Circumstances

by Cole Parker

 

 

 

Circumstances 7

 

 

The ride home wasn’t pleasant, but it was quiet.  There was tension in the air, and the feeling an explosion was near, about as near as our driveway which was fast approaching.  It was better, though, that kaboom only being imminent, not actually being in the car with it going off, over and over.

 

She pulled into the driveway, then into the attached garage, and I was out of the car almost before it stopped rolling.  She got out, looked at me, then opened the door into the house from the garage and held it for me without saying a word.

 

I walked past her, into the kitchen and sat down at the table.  She walked in right behind me and started talking before she even got to the table.

 

She started by asking the same questions, saying the same things she’d said as we were leaving school.  Her voice got louder as she went.  She must have yelled at me for five minutes, asking questions, talking about how much of a disappointment I’d turned out to be, even mentioning my dad a bit, using him as a comparison.  Neither of us seemed to win out in that, somehow.

 

I didn’t say a word, and she finally she ran out of breath, I guess.  I just sat there looking at her.  She stopped.  She and I looked at each other.  Then she pulled out her chair and sat down.  She looked like she was ready to start in again, but I beat her to it.

 

“Are you ready for me to talk now, to tell you what happened, or do you just want to keep yelling at me?”

 

She opened her mouth, then closed it.  The fact I’d been almost confrontational probably sunk in.  It wasn’t me, and she must have noticed that.  She didn’t say anything, simply nodded.

 

So, I told her.  I told her everything, starting with leaving my essay too late and that causing me not to get enough sleep.

 

Well, not everything.  I didn’t tell her I was especially horny, or why.  I did tell her that I’d had a wet dream on the bus.  I didn’t tell her why Mr.
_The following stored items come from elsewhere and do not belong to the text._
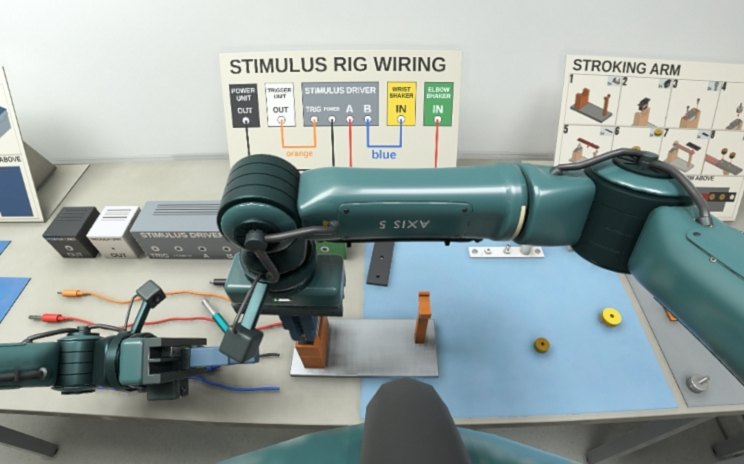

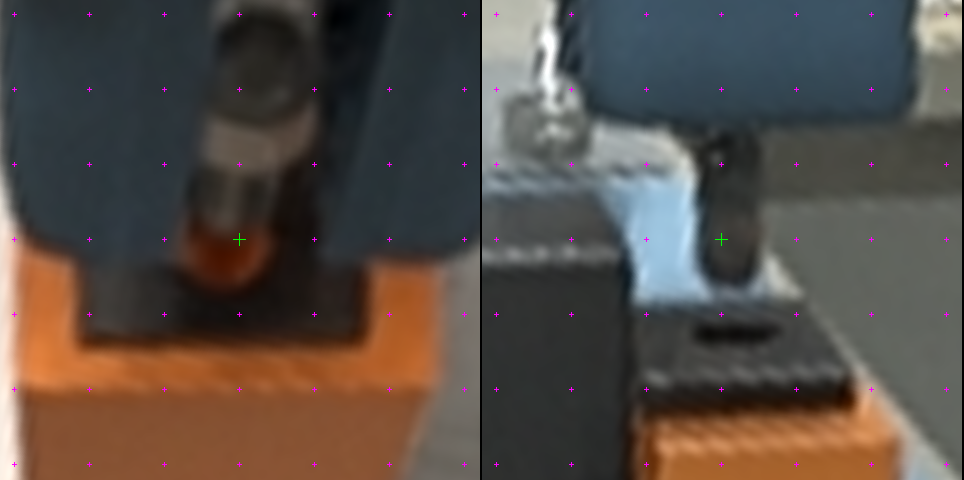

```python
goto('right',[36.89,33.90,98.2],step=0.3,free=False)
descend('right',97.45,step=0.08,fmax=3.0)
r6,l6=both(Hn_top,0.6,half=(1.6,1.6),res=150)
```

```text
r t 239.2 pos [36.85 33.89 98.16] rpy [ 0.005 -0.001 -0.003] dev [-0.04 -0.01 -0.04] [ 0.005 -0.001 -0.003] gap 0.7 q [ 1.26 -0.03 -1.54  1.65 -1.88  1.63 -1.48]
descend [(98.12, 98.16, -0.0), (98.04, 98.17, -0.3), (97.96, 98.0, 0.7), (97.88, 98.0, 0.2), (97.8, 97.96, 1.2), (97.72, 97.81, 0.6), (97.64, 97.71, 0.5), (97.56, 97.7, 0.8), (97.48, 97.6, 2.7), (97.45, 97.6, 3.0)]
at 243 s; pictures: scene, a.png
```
Johnson thought I was humping the hand dryer, just that he was mistaken, I’d only been wiggling to get closer to it when he’d walked in.  I did tell her why I was naked and only had my shirt to partially cover myself.  

 

I told her about my detention, and about the threat of being called out in an assembly and being humiliated before the entire school.  I told her how embarrassing it all was, how it was going to be difficult to ride on the bus or go to school, how scared I was thinking about those things.  How my life was going to be almost impossible now.  And then, I finished by telling her that what I needed to get through all this was a mother who loved me and supported me and who I knew would be there behind me as I tried to survive what was ahead of me.  I told her she was all I had, but if I had her, I had a chance.

 

I had no idea if this would work or not.  My mother had been a loving mother, once.  Then dad had cheated on her, and it had been ugly.  An ugly divorce with horrible accusations on both sides, written up with lurid details in the papers.  It had hurt Mom, and she hadn’t been the same since.  She had only me to take her frustrations out on, and I was male, and the male subdivision of the species was high on her shit list.  Probably tops.

 

I told her my story, then just stopped.  I figured it wouldn’t hurt my chances any, so I thought real hard about what was going to happen to me, about trying to ride on that bus with the abuse I’d be taking, about gym class, about walking in the halls, and managed the effect I wanted.  I was able to start shaking and dribble a few tears.

 

Hey, they were real tears!  And in all honesty, I didn’t have to try all that hard.

 

She looked at me, saw the tears, then looked away.  I couldn’t read the expression on her face.  Her eyes seemed to be focused about eighty miles away.

 

I just sat there, still basically naked, and hung my head.  That happened without any internal coaxing. 

 

Finally, I felt something on my hand, which was lying on the table.  I looked up, and saw she’d put her hand on mine.

 

“I’ve been kind of a bitch, haven’t I?” she asked, her voice low and hurting.

 

I was out of my chair in an instant and in her lap, hugging her, real tears pouring down my face.  I couldn‘t have spoken if I’d wanted to, which I didn’t.  What I wanted, what I desperately needed, was the hug she was giving me, and I was giving her back.

 

We held that hug till I got too heavy for her.  She hunched her hips, and I knew I had to get off.  I did, sat back in my chair, and dried my face and eyes.

 

“I need you, Mom.  I really need you.”

 

“I know.  And you’ve got me.  We’ll figure this out together.”

 

I smiled.  I think it was the first time all day.  Well, maybe I’d smiled at Gary.

 

Gary!  I had to call him.  Maybe I’d got my mom back, we’d have to see.  I didn’t really expect this change in her to last.  But maybe, just maybe, I had a new friend.  Maybe this wouldn’t end up as the worst day of my life after all.